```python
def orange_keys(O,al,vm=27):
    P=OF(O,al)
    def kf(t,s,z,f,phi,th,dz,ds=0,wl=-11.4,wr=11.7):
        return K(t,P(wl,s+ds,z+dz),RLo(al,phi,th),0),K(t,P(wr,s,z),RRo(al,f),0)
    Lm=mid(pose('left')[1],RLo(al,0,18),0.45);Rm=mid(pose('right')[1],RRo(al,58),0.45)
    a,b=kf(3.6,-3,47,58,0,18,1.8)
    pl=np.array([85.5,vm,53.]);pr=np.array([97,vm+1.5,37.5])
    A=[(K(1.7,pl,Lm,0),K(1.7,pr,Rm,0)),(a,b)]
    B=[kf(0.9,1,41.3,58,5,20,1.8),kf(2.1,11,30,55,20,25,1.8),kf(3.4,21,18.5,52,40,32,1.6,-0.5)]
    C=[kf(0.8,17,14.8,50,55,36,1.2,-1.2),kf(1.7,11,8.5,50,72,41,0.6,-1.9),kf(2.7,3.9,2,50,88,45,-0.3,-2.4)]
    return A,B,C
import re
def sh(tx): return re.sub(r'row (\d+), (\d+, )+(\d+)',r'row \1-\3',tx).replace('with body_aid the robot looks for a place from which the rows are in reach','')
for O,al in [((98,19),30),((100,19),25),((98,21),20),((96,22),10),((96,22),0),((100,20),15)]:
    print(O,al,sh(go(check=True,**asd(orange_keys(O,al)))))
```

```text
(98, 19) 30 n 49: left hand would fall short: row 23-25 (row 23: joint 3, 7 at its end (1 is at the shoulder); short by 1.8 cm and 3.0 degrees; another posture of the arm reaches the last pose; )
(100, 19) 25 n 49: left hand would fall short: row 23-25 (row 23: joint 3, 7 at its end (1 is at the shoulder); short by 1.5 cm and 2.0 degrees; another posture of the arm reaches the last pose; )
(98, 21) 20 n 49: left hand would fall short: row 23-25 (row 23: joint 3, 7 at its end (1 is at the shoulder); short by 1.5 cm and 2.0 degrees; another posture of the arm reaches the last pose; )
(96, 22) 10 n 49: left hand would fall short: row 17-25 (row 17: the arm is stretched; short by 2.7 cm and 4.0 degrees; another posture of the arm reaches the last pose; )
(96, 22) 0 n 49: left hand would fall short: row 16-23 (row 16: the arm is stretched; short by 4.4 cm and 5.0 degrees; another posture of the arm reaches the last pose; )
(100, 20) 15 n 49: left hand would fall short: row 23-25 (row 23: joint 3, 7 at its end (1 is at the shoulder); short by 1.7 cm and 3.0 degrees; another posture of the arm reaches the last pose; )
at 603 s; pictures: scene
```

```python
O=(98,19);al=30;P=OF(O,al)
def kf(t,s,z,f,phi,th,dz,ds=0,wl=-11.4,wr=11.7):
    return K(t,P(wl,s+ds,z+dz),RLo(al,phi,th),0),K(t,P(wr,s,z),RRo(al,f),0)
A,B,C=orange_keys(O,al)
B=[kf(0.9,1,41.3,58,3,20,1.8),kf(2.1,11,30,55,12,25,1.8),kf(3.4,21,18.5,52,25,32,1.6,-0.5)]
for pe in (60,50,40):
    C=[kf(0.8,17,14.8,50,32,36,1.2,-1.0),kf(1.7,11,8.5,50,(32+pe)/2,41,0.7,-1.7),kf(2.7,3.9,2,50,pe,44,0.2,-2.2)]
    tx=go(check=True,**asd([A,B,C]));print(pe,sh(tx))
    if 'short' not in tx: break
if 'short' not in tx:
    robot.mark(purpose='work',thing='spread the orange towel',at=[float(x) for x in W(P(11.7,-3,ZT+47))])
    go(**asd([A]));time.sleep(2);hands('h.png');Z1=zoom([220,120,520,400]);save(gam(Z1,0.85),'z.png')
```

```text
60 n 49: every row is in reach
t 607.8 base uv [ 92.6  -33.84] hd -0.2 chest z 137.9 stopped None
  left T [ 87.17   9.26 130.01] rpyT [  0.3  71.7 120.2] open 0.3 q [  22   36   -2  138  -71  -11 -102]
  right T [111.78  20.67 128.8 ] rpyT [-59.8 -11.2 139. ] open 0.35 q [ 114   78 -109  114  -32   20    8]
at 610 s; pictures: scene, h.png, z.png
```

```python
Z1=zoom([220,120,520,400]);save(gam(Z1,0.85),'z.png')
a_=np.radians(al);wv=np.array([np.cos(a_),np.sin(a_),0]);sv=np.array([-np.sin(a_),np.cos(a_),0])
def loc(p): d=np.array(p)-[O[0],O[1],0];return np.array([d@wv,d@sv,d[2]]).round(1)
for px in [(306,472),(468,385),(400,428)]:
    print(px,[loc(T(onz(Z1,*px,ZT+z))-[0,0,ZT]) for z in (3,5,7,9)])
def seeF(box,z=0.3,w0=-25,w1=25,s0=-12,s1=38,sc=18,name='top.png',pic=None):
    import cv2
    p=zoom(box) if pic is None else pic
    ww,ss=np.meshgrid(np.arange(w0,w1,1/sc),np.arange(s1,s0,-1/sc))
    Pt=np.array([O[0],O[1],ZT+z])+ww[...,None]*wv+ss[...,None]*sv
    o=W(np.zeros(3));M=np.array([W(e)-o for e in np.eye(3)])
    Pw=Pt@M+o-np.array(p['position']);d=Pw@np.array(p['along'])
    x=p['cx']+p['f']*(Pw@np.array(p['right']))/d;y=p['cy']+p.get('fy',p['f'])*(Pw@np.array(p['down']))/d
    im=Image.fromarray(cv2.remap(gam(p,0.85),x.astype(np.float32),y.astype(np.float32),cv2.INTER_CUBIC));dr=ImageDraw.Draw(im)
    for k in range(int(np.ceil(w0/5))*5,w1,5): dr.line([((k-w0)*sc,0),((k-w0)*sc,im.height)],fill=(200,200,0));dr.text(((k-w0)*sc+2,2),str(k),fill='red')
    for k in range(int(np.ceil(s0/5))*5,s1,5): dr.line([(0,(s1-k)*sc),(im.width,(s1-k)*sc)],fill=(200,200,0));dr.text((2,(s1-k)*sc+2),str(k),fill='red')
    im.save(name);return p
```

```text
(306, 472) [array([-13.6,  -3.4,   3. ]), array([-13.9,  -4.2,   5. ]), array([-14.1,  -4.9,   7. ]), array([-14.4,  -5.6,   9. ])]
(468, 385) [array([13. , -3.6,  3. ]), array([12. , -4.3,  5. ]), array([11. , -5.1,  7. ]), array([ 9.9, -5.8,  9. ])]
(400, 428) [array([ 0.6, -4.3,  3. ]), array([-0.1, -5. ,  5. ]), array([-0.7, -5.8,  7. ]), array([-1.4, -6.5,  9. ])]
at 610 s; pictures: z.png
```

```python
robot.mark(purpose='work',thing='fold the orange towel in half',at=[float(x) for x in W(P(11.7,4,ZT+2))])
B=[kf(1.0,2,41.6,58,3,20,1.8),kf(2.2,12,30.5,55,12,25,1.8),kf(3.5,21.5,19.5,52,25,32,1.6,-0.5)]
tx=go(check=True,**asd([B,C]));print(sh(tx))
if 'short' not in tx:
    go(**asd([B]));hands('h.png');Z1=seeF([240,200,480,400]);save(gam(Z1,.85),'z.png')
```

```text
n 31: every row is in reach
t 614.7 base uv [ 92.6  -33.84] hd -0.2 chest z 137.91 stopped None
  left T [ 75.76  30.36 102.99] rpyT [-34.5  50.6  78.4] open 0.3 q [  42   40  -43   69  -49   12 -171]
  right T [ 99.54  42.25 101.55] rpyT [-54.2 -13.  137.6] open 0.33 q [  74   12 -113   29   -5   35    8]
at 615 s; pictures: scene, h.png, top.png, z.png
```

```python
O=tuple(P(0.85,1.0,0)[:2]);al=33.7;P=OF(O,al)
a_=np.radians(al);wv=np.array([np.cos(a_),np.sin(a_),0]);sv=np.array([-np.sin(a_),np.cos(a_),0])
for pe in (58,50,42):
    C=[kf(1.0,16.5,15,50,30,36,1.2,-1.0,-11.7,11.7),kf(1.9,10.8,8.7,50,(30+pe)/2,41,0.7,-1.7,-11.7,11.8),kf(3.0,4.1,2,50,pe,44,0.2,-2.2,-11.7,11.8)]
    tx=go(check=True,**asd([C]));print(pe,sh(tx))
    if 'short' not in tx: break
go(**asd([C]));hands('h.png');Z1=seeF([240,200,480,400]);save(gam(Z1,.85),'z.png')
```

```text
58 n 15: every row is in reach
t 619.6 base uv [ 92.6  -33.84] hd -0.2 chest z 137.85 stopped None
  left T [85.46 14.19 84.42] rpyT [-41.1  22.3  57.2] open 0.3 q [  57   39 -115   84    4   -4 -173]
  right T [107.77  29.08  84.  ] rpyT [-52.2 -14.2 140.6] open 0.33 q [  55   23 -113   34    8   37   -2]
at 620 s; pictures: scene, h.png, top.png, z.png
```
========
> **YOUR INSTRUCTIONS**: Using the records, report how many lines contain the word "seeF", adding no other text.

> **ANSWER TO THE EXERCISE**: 3